In 2020, Goldman Sachs analysts identified a correlation between copper and Bitcoin. As other markets faltered during the Covid-19 pandemic, the value of both copper and Bitcoin shot up, with Bitcoin surpassing $20,000 for the first time ever. Copper performed similarly well, in what came as a surprise to analysts given the global economic turmoil at that time.

Since then, the connection between copper and Bitcoin has only grown. Now, the value of Bitcoin is more closely connected to the value of copper than it is to more traditional equity indexes.

Both copper and Bitcoin are what are known as ‘risk-on’ assets. This means that investing in them carries more risk than safer investment options such as gold. When the economy is strong, investors will be more willing to take risks and as a result, will see a boost in the value of risk-on assets like copper and Bitcoin. Conversely, when the economy is struggling we are likely to see these assets being sold off in favor of more stable alternatives.

Bitcoin is used in payment systems, so when businesses are performing well we can expect to see its value rise. Similarly, copper is used in manufacturing so when industries are healthy the value of the asset will reflect this.

Bitcoin and Gold

Despite Bitcoin and gold having some significant differences in terms of their respective risk factors and market stability, analysts have noted an increasing correlation between the two assets.

The two followed a similar trajectory over the mid-latter half of 2022, with many experts predicting that it could indicate that Bitcoin is moving further away from traditional equities. Tech stocks have had a tough year, with share prices plummeting in the third quarter. Many expected Bitcoin to follow a similar path. However, the digital asset proved surprisingly resilient, dropping by just 1%, substantially better than some of the major tech indexes.

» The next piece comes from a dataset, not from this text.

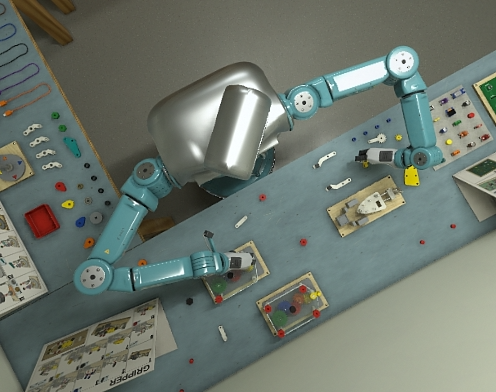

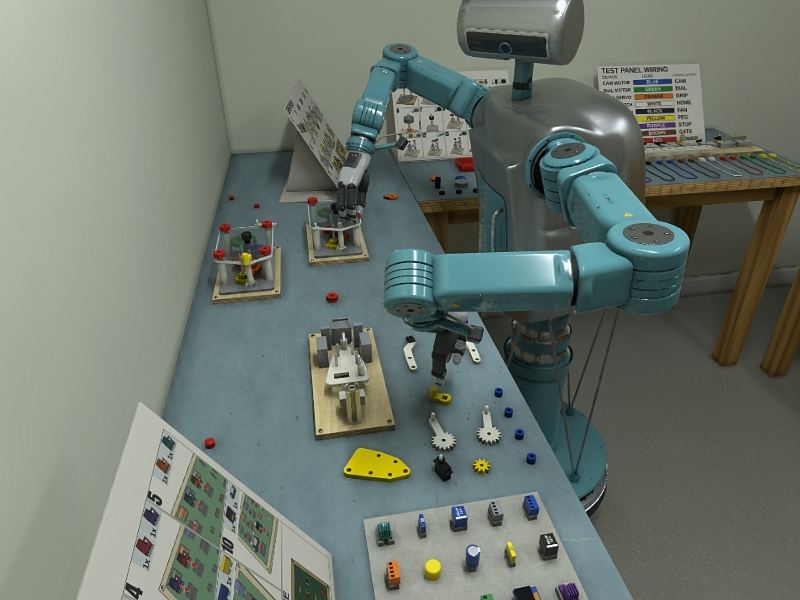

This could signify that Bitcoin is forging its own path, and that it will be less tied down to overall market performance and could end up being a market indicator in and of itself, much like copper or gold. However, where Bitcoin differs from gold is that it may never prove to be as stable or safe an investment. Gold has long been perceived as a viable investment option for preserving wealth in tough economic times. Given Bitcoin’s volatility and unpredictability, it’s hard to see it ever rivaling gold in that respect.


Global markets are constantly changing. They are influenced by a wide range of both internal and external factors, from industrial and business performance to geopolitical events. Copper appears to be useful for indicating both Bitcoin’s performance and the health of the economy overall, but we could see Bitcoin become an indicator itself in the near future.